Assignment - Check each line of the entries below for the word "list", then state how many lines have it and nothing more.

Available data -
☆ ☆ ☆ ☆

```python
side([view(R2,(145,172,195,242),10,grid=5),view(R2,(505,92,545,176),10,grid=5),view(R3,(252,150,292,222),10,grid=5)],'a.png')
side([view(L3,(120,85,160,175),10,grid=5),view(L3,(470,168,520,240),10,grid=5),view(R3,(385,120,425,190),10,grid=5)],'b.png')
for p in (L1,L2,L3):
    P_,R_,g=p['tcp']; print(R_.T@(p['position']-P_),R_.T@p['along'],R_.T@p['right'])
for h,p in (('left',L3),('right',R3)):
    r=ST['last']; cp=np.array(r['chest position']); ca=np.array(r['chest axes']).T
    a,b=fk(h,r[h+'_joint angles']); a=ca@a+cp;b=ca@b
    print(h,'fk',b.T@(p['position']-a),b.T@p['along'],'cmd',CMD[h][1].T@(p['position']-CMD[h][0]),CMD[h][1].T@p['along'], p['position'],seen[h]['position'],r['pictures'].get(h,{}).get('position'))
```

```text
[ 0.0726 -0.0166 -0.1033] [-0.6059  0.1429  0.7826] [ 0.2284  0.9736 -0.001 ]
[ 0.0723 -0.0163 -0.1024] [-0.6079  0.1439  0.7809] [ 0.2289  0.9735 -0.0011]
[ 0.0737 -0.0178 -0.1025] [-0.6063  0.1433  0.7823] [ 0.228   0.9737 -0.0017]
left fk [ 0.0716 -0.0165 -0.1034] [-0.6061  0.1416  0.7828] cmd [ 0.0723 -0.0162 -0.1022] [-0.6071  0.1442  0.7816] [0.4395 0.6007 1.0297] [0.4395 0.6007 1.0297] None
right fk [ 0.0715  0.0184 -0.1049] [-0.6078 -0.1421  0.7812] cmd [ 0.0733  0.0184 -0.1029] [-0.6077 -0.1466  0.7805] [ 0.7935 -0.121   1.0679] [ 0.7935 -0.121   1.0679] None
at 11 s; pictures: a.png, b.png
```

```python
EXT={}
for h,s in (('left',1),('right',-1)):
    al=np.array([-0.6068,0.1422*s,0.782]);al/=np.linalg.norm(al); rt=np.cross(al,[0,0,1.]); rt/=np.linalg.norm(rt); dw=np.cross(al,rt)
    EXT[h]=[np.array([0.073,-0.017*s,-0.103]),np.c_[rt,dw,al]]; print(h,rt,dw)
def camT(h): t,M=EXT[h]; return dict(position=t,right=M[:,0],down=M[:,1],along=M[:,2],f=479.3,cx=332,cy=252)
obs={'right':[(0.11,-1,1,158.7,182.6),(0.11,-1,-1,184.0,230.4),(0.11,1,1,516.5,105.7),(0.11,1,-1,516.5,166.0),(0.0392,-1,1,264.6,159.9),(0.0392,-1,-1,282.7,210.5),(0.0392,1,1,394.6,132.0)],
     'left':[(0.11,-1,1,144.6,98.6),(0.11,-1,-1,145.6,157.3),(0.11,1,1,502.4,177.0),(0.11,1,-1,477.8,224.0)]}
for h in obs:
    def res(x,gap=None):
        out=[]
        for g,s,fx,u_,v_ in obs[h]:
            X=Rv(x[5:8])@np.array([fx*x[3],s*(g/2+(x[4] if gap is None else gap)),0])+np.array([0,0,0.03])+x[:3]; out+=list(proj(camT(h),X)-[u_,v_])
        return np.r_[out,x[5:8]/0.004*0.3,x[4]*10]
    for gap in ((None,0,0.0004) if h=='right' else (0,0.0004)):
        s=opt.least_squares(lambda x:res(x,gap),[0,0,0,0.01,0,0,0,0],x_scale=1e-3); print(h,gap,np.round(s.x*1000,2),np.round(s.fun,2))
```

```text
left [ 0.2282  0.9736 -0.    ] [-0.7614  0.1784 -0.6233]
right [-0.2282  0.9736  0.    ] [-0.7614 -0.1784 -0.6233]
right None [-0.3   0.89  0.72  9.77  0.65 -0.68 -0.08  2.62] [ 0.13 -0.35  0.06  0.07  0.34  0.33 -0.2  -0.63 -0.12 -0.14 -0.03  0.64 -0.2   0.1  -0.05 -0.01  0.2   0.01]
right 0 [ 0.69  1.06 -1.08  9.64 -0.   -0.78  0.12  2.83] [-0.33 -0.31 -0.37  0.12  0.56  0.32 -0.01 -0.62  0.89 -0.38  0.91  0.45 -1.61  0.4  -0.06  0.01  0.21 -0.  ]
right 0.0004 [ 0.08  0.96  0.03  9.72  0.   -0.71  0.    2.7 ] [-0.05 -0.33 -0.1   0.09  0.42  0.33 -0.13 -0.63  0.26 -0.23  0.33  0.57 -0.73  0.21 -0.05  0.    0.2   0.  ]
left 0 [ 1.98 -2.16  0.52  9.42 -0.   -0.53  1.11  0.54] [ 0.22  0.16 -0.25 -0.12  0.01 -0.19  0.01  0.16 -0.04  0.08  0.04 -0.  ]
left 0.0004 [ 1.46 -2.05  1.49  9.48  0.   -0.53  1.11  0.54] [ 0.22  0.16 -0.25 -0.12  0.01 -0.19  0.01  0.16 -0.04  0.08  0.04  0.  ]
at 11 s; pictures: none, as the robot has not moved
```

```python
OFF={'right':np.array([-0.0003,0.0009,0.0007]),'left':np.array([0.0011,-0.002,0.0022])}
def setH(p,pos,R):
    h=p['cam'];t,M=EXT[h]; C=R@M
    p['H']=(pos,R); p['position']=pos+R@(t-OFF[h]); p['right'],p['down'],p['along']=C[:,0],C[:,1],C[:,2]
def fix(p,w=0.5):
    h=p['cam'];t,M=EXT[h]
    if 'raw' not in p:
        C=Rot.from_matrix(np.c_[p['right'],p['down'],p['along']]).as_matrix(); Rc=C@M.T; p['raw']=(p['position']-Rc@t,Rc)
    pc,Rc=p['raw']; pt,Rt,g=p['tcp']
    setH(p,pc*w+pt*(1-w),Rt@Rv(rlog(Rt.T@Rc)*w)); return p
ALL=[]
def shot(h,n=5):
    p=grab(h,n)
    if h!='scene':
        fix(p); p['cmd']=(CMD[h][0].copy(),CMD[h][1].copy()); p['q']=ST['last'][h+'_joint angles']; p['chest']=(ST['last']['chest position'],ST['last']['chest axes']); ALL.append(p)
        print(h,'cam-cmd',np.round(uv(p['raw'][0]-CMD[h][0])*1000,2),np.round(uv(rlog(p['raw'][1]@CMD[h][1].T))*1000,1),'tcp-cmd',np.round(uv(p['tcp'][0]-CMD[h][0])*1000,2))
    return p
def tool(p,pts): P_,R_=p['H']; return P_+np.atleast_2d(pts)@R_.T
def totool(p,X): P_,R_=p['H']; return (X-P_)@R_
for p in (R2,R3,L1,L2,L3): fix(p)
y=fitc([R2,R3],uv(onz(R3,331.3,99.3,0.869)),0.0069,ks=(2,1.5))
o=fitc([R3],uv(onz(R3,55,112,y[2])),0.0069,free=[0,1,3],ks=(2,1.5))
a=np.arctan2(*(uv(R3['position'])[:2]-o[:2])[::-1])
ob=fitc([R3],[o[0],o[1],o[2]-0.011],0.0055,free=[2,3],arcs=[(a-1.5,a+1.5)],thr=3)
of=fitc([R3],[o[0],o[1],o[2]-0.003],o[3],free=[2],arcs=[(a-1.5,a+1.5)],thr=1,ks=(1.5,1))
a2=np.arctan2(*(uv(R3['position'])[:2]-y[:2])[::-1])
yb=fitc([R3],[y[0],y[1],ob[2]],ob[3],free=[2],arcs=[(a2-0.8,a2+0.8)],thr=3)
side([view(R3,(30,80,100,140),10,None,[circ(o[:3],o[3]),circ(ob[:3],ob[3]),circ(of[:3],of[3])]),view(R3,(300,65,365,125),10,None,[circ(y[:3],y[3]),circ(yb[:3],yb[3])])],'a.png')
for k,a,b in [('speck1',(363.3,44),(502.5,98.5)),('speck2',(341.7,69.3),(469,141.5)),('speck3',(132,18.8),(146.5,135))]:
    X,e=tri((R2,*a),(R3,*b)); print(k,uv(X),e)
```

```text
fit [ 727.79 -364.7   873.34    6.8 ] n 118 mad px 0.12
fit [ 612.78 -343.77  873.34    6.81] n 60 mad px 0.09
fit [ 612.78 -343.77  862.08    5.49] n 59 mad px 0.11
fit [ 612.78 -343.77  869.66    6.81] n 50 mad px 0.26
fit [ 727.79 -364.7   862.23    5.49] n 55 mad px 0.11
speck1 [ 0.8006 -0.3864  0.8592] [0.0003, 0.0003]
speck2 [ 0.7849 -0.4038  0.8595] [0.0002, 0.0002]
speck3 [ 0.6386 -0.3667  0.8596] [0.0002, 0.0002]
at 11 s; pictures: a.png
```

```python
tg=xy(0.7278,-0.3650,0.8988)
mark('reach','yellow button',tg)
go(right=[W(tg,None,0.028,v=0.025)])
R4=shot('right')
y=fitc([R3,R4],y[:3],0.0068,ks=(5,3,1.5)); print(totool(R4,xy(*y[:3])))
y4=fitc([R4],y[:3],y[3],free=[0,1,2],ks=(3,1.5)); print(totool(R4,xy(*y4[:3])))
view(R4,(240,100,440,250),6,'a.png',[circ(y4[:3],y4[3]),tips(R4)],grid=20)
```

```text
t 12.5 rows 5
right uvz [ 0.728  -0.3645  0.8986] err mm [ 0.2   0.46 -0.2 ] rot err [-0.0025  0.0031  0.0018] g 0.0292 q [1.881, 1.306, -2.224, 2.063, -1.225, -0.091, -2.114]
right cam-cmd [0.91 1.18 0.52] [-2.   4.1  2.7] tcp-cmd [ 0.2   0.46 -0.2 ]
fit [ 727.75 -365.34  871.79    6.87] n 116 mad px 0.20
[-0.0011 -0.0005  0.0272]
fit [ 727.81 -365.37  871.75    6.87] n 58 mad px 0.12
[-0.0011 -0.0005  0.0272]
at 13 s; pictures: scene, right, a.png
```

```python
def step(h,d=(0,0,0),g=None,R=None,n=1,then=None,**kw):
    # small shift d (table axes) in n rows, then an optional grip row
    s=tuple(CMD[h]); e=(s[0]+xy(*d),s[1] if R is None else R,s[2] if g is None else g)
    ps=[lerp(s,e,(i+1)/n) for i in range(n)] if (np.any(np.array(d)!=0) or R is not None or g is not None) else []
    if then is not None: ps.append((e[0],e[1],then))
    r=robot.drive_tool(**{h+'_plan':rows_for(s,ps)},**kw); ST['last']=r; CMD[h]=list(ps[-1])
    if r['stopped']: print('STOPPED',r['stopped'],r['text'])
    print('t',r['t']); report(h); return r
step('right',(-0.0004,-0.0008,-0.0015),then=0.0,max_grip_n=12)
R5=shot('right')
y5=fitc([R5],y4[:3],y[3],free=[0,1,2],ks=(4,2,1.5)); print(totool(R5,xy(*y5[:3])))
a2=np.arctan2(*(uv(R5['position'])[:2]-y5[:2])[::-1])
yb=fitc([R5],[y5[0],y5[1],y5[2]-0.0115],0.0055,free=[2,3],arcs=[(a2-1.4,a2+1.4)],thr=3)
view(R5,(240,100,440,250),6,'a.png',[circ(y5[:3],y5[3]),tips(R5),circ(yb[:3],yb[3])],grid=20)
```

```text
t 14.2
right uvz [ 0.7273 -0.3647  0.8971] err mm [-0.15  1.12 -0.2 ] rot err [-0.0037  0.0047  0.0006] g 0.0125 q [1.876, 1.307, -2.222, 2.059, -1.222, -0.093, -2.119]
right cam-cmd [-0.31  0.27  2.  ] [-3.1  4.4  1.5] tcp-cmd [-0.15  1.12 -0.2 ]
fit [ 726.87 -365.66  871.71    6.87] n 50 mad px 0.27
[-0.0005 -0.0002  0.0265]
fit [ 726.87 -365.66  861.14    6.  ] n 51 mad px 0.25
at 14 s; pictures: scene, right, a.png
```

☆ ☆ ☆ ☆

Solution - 2